Most of our clients ask us: What is the difference between a consumer proposal and bankruptcy?
Both, Bankruptcy and a Consumer Proposal need to be filed by a Licensed Insolvency Trustee (LIT) and have similar benefits:
- Eliminate debt and get a fresh start.
- Receive immediate legal protection from creditors
- Stop collection calls and wage garnishments
A Consumer Proposal is essentially an agreement made with your creditors prepared by your Licensed Insolvency Trustee (LIT or Trustee). When you file a Consumer Proposal, you agree to pay a portion of what you owe, and the creditors forgive the balance. With a Consumer Proposal, you receive the same protections as in bankruptcy but have a repayment plan as well as the opportunity to keep your assets.
In order for the Consumer Proposal to be accepted by your creditors, 51% of your creditors must agree to the negotiated compromised offer.
We often get asked, why would the creditors agree to receive less than the full dollars owed?

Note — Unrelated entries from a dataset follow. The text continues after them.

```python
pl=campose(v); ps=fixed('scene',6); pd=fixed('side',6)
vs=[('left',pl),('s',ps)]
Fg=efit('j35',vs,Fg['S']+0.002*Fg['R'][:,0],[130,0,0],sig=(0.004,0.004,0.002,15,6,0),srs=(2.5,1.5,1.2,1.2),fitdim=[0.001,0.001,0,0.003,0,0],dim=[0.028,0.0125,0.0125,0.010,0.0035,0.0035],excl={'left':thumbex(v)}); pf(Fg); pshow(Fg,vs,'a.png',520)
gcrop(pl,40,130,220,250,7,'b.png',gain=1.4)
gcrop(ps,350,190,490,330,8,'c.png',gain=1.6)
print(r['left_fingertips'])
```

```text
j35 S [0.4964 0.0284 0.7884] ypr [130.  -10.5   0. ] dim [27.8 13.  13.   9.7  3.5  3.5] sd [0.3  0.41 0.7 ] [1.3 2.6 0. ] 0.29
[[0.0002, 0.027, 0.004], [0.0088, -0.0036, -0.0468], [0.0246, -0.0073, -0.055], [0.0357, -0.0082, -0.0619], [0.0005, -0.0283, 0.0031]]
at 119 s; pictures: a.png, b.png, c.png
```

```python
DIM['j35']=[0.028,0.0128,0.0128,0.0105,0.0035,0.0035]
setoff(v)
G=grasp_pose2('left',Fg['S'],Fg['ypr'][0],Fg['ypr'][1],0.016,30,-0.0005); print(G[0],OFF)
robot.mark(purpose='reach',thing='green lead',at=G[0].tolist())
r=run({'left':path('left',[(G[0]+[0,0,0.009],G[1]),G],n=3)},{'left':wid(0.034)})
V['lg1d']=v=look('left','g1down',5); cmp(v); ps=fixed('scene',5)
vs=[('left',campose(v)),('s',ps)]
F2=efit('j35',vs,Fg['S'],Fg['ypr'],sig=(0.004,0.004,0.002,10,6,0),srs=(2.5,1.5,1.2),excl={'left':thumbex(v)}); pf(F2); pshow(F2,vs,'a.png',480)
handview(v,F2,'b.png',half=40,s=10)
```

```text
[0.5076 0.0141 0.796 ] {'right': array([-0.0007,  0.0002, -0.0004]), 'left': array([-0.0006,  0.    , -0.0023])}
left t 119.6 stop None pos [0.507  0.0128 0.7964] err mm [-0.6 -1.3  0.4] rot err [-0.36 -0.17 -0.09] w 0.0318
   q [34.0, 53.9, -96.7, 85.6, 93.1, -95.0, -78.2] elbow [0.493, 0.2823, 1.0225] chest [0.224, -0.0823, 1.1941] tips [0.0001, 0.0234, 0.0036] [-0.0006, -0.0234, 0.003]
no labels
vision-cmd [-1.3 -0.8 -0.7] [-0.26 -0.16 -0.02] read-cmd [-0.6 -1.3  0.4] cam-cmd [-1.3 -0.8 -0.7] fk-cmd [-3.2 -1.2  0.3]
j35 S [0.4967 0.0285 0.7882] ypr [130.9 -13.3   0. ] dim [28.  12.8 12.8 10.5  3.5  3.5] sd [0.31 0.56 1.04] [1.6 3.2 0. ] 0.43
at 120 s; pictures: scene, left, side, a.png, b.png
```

The reason is simple, if the alternative to a Consumer Proposal is Bankruptcy, the creditors will choose to compromise, as they would end up receiving less under a bankruptcy.
Once you and your creditors agree to a proposal amount, your monthly payment is usually fixed and remains the same until the proposal is completed. When the proposal is complete, the debts are allocated an R7 credit rating for three more years (this is a better rating than a bankruptcy which you would receive an R9 credit rating for 6 years on debts written off).
Unlike filing for bankruptcy, you are still entitled to all tax refund(s) and/or credits, which you are owed. With bankruptcy, you lose all tax refund(s) and credits, which you are owed for the year of bankruptcy and prior years.
What are the qualifications to file a Consumer Proposal?
A Consumer Proposal may be a viable solution for you if:
- You have debts over $5,000, but not over $250,000 (not including your home mortgage).
- You’ve got a good job and can afford to make some payments each month.
- You just cannot afford to repay everyone in full with interest.
- You can’t get a debt consolidation loan because your debts are too high, even with your steady job.
- You don’t want to go bankrupt, because: With your income, you would be subject to surplus income payments; and you don’t want to lose any of your assets, such as your home or car.